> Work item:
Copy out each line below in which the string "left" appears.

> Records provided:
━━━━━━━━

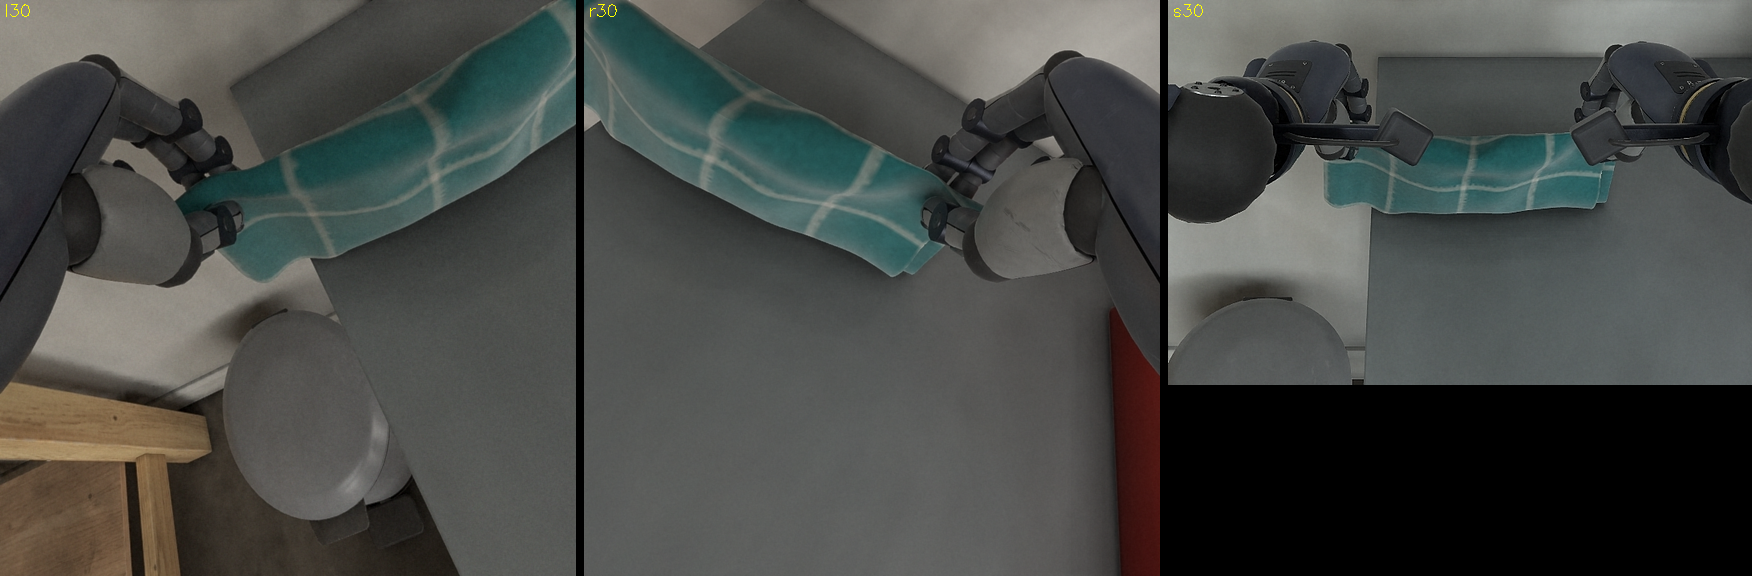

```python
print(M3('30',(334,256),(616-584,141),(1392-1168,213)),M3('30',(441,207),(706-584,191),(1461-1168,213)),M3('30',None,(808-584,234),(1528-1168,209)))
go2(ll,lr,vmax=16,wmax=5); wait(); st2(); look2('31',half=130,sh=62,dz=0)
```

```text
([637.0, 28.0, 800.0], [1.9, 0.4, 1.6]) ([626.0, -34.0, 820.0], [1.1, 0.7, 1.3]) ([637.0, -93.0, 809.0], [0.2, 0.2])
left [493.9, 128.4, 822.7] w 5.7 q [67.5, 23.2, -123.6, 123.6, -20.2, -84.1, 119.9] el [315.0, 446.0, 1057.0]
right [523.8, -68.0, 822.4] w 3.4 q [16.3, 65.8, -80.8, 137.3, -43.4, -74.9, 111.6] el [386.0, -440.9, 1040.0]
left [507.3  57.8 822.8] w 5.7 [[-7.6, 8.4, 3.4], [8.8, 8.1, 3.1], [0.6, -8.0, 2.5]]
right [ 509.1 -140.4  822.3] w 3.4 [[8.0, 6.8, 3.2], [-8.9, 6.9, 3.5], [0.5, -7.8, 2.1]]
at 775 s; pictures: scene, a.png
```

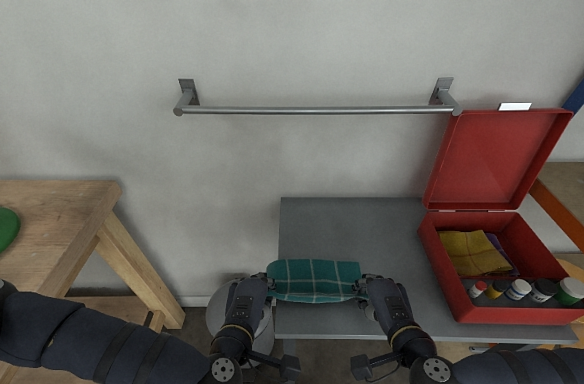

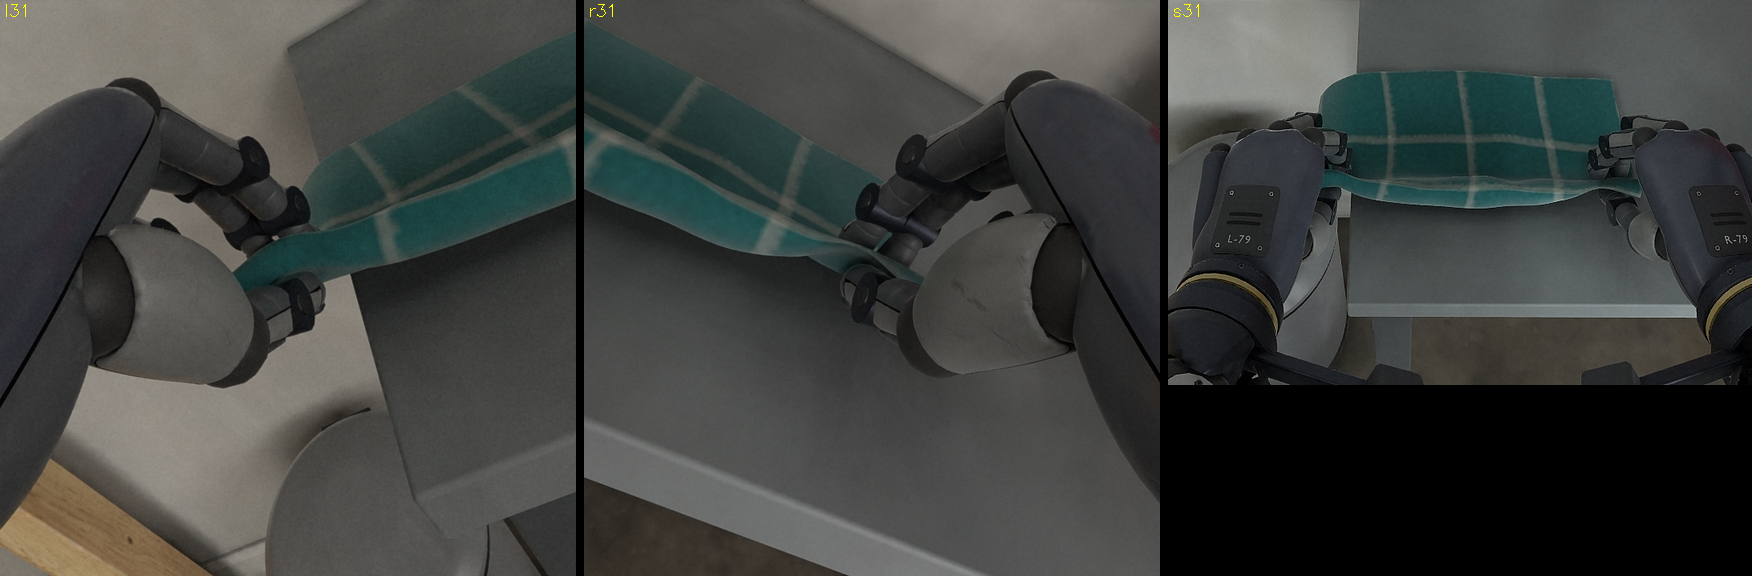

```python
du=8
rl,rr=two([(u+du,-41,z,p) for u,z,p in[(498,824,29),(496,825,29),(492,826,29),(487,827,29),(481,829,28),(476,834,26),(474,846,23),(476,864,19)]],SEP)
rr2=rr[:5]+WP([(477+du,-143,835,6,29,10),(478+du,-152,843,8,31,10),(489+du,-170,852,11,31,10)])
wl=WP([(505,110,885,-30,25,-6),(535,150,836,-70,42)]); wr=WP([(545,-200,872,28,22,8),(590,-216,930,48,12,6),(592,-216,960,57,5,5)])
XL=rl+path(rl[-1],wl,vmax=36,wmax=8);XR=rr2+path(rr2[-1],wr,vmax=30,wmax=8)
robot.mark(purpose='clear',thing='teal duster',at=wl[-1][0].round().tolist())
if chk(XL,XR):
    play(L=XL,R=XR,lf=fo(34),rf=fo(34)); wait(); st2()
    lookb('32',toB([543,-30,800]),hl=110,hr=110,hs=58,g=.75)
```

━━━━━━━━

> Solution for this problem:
left [493.9, 128.4, 822.7] w 5.7 q [67.5, 23.2, -123.6, 123.6, -20.2, -84.1, 119.9] el [315.0, 446.0, 1057.0]
left [507.3  57.8 822.8] w 5.7 [[-7.6, 8.4, 3.4], [8.8, 8.1, 3.1], [0.6, -8.0, 2.5]]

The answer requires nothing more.